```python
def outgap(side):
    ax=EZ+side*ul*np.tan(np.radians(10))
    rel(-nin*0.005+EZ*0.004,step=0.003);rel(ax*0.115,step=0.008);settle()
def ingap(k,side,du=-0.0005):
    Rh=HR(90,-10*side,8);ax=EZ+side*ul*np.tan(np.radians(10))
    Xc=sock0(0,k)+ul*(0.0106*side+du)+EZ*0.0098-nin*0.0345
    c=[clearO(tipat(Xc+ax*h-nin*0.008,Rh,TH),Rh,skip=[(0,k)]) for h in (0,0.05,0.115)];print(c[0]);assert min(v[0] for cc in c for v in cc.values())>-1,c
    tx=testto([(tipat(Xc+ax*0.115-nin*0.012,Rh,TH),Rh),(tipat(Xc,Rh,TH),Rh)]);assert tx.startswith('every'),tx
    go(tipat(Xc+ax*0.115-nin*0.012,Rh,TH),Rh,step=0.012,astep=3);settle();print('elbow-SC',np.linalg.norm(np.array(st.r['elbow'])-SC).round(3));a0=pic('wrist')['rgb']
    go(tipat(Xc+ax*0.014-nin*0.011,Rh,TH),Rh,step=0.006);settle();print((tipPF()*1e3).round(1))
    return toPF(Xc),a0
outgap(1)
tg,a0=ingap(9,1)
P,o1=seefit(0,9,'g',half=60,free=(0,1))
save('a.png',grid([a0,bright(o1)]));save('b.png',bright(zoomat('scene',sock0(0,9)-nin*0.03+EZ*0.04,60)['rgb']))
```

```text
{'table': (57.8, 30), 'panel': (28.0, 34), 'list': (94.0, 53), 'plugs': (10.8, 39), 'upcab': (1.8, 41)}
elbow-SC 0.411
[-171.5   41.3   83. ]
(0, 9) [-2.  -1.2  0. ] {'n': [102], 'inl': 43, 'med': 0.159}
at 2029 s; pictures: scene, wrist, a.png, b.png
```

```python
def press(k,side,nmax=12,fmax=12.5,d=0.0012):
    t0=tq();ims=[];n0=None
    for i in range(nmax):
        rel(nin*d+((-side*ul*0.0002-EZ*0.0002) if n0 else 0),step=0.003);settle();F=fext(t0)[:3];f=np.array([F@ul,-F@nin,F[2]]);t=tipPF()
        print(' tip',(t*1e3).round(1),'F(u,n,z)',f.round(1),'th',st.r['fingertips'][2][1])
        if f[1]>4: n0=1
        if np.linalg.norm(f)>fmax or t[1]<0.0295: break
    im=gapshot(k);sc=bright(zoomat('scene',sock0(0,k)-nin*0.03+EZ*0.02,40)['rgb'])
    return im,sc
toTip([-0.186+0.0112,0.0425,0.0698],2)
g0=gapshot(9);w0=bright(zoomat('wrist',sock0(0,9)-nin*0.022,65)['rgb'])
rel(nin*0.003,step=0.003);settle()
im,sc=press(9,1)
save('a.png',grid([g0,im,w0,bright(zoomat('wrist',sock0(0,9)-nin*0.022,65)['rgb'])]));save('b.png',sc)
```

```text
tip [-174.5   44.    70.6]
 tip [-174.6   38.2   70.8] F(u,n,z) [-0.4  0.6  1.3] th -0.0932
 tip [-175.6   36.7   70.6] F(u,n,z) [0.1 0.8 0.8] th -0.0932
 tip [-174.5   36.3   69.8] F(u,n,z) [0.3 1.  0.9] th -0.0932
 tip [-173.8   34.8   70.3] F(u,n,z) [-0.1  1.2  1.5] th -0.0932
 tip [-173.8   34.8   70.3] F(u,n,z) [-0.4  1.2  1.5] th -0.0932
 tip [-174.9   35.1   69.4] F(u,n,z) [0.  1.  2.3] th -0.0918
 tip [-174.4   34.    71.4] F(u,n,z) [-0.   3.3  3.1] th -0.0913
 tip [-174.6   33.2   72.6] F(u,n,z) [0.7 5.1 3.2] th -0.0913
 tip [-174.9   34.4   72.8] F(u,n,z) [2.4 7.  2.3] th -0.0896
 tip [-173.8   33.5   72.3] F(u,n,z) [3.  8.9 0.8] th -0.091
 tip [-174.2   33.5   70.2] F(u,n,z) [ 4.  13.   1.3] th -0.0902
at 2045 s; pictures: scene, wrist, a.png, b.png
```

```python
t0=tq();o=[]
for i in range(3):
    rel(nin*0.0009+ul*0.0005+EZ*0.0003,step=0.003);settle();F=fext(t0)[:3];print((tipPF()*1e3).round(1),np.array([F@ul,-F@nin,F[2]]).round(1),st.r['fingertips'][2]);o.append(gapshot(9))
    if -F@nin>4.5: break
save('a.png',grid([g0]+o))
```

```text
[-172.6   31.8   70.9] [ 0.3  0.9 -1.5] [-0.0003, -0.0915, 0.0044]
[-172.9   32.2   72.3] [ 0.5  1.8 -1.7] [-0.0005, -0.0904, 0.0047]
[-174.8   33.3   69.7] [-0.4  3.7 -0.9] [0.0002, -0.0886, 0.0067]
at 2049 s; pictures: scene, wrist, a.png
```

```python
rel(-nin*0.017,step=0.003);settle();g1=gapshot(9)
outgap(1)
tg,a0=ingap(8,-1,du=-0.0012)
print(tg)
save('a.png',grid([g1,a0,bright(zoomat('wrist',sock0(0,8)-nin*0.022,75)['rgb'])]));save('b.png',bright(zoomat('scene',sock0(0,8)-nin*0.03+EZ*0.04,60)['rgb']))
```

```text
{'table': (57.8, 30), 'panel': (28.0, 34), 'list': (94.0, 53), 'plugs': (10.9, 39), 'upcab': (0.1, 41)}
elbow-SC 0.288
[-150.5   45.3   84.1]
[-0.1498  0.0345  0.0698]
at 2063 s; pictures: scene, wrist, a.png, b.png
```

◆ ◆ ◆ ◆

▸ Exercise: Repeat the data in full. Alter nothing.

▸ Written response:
```python
def outgap(side):
    ax=EZ+side*ul*np.tan(np.radians(10))
    rel(-nin*0.005+EZ*0.004,step=0.003);rel(ax*0.115,step=0.008);settle()
def ingap(k,side,du=-0.0005):
    Rh=HR(90,-10*side,8);ax=EZ+side*ul*np.tan(np.radians(10))
    Xc=sock0(0,k)+ul*(0.0106*side+du)+EZ*0.0098-nin*0.0345
    c=[clearO(tipat(Xc+ax*h-nin*0.008,Rh,TH),Rh,skip=[(0,k)]) for h in (0,0.05,0.115)];print(c[0]);assert min(v[0] for cc in c for v in cc.values())>-1,c
    tx=testto([(tipat(Xc+ax*0.115-nin*0.012,Rh,TH),Rh),(tipat(Xc,Rh,TH),Rh)]);assert tx.startswith('every'),tx
    go(tipat(Xc+ax*0.115-nin*0.012,Rh,TH),Rh,step=0.012,astep=3);settle();print('elbow-SC',np.linalg.norm(np.array(st.r['elbow'])-SC).round(3));a0=pic('wrist')['rgb']
    go(tipat(Xc+ax*0.014-nin*0.011,Rh,TH),Rh,step=0.006);settle();print((tipPF()*1e3).round(1))
    return toPF(Xc),a0
outgap(1)
tg,a0=ingap(9,1)
P,o1=seefit(0,9,'g',half=60,free=(0,1))
save('a.png',grid([a0,bright(o1)]));save('b.png',bright(zoomat('scene',sock0(0,9)-nin*0.03+EZ*0.04,60)['rgb']))
```

```text
{'table': (57.8, 30), 'panel': (28.0, 34), 'list': (94.0, 53), 'plugs': (10.8, 39), 'upcab': (1.8, 41)}
elbow-SC 0.411
[-171.5   41.3   83. ]
(0, 9) [-2.  -1.2  0. ] {'n': [102], 'inl': 43, 'med': 0.159}
at 2029 s; pictures: scene, wrist, a.png, b.png
```

```python
def press(k,side,nmax=12,fmax=12.5,d=0.0012):
    t0=tq();ims=[];n0=None
    for i in range(nmax):
        rel(nin*d+((-side*ul*0.0002-EZ*0.0002) if n0 else 0),step=0.003);settle();F=fext(t0)[:3];f=np.array([F@ul,-F@nin,F[2]]);t=tipPF()
        print(' tip',(t*1e3).round(1),'F(u,n,z)',f.round(1),'th',st.r['fingertips'][2][1])
        if f[1]>4: n0=1
        if np.linalg.norm(f)>fmax or t[1]<0.0295: break
    im=gapshot(k);sc=bright(zoomat('scene',sock0(0,k)-nin*0.03+EZ*0.02,40)['rgb'])
    return im,sc
toTip([-0.186+0.0112,0.0425,0.0698],2)
g0=gapshot(9);w0=bright(zoomat('wrist',sock0(0,9)-nin*0.022,65)['rgb'])
rel(nin*0.003,step=0.003);settle()
im,sc=press(9,1)
save('a.png',grid([g0,im,w0,bright(zoomat('wrist',sock0(0,9)-nin*0.022,65)['rgb'])]));save('b.png',sc)
```

```text
tip [-174.5   44.    70.6]
 tip [-174.6   38.2   70.8] F(u,n,z) [-0.4  0.6  1.3] th -0.0932
 tip [-175.6   36.7   70.6] F(u,n,z) [0.1 0.8 0.8] th -0.0932
 tip [-174.5   36.3   69.8] F(u,n,z) [0.3 1.  0.9] th -0.0932
 tip [-173.8   34.8   70.3] F(u,n,z) [-0.1  1.2  1.5] th -0.0932
 tip [-173.8   34.8   70.3] F(u,n,z) [-0.4  1.2  1.5] th -0.0932
 tip [-174.9   35.1   69.4] F(u,n,z) [0.  1.  2.3] th -0.0918
 tip [-174.4   34.    71.4] F(u,n,z) [-0.   3.3  3.1] th -0.0913
 tip [-174.6   33.2   72.6] F(u,n,z) [0.7 5.1 3.2] th -0.0913
 tip [-174.9   34.4   72.8] F(u,n,z) [2.4 7.  2.3] th -0.0896
 tip [-173.8   33.5   72.3] F(u,n,z) [3.  8.9 0.8] th -0.091
 tip [-174.2   33.5   70.2] F(u,n,z) [ 4.  13.   1.3] th -0.0902
at 2045 s; pictures: scene, wrist, a.png, b.png
```

```python
t0=tq();o=[]
for i in range(3):
    rel(nin*0.0009+ul*0.0005+EZ*0.0003,step=0.003);settle();F=fext(t0)[:3];print((tipPF()*1e3).round(1),np.array([F@ul,-F@nin,F[2]]).round(1),st.r['fingertips'][2]);o.append(gapshot(9))
    if -F@nin>4.5: break
save('a.png',grid([g0]+o))
```

```text
[-172.6   31.8   70.9] [ 0.3  0.9 -1.5] [-0.0003, -0.0915, 0.0044]
[-172.9   32.2   72.3] [ 0.5  1.8 -1.7] [-0.0005, -0.0904, 0.0047]
[-174.8   33.3   69.7] [-0.4  3.7 -0.9] [0.0002, -0.0886, 0.0067]
at 2049 s; pictures: scene, wrist, a.png
```

```python
rel(-nin*0.017,step=0.003);settle();g1=gapshot(9)
outgap(1)
tg,a0=ingap(8,-1,du=-0.0012)
print(tg)
save('a.png',grid([g1,a0,bright(zoomat('wrist',sock0(0,8)-nin*0.022,75)['rgb'])]));save('b.png',bright(zoomat('scene',sock0(0,8)-nin*0.03+EZ*0.04,60)['rgb']))
```

```text
{'table': (57.8, 30), 'panel': (28.0, 34), 'list': (94.0, 53), 'plugs': (10.9, 39), 'upcab': (0.1, 41)}
elbow-SC 0.288
[-150.5   45.3   84.1]
[-0.1498  0.0345  0.0698]
at 2063 s; pictures: scene, wrist, a.png, b.png
```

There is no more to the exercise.